Check it out – the NRCS Geospatial Data Gateway

I don’t know where I’ve been that I hadn’t heard about this before. I was flipping through a a Geoworld magazine (the last surviving GIS trade mag as far as I know) when I noticed that the resource of the month was the NRCS Geospatial Data Gateway; implemented by my former employer, the good ol’ USDA. I decided to kick the tires on their service. Read on for my take –

The interface is fairly straightforward, though you need to have a Java-enabled browser to make it work, which might hinder those with a slower computer or a slow internet connection.
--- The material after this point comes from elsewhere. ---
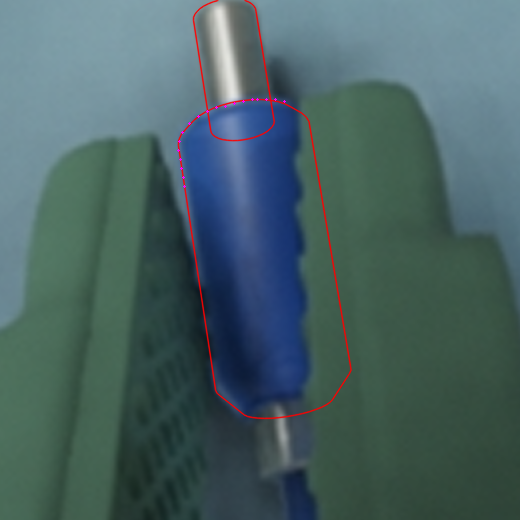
Though I have to say, if you’re downloading geodata sets, you shouldn’t be doing it in slowsville anyway.

You can use an interactive map or just look to the left & use the quick county or quick state selector. The interactive map is nice, though I think most users work on a state or county level. For power users, I’m guessing nine times out of ten the map interface wouldn’t be missed. Once you’ve got the area defined, it’s time to choose your data. They’ve got quite a selection, Including some newer products that DASC doesn’t have yet, like the 2006 NAIP imagery (1 meter resolution this year! Yay!). Also included are datasets for USDA Common land unit (CLU), hydrologic units, map indices, a whole mess of imagery, soils, & climate/precipitation data.
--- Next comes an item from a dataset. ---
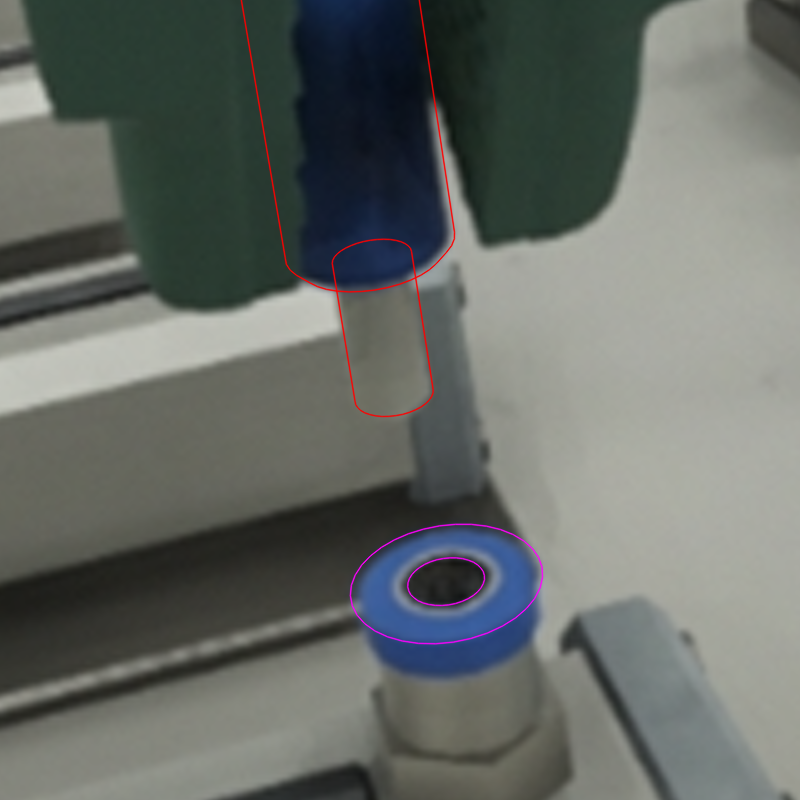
To test the system, I chose one vector & one raster dataset each. Feeling a bit nostalgic, I opted for the CLU (I digitized a lot of those buggers) and because it’s new, the 2006 NAIP. While selecting your data, you can highlight a selection from the list to get a preview image as well that all-important metadata (disable your pop-ups to see it). I have to admit I was kind of lost here, because it’s not entirely intuitive that you can only select one dataset for preview at a time. Plus, there’s a difference between checking & highlighting the dataset as well. Anyone who ever tried to teach someone ArcView 3.x will know what I’m talking about.

After getting un-lost & realizing that all the click-thrus for each step were always in the lower left of the screen, data selection became easier. I checked my selections, chose my preferred projection & data format, selected my method of receipt (FTP if you want it free), and gave them a bit of my personal info. With the request made, I was told to wait for a response in the next 15 hours that would allow me access to the FTP site for download. Seven hours later, I had an email with direct links to the FTP site, complete with the necessary passwords. No extra software needed; the web browser is quite sufficient. NRCS keeps your data available for 5 days, which is ample time to download even larger files. My 950 MB aerial took about 2 hours to download on my cable connection.

After downloading completed, I opened the ZIP files and was pleasantly surprised to find that the vector data was refreshed last week and metadata was included. Shapefiles and Zipfiles overlayed without a hitch. Kudos to the NRCS for allowing the user to select coordinate system & projection. At this time, only State Plane, UTM & Geographic are available, but that’s what most people use anyway, so it’s adequate.

Put this site in your bookmarks. This is another great free data resource!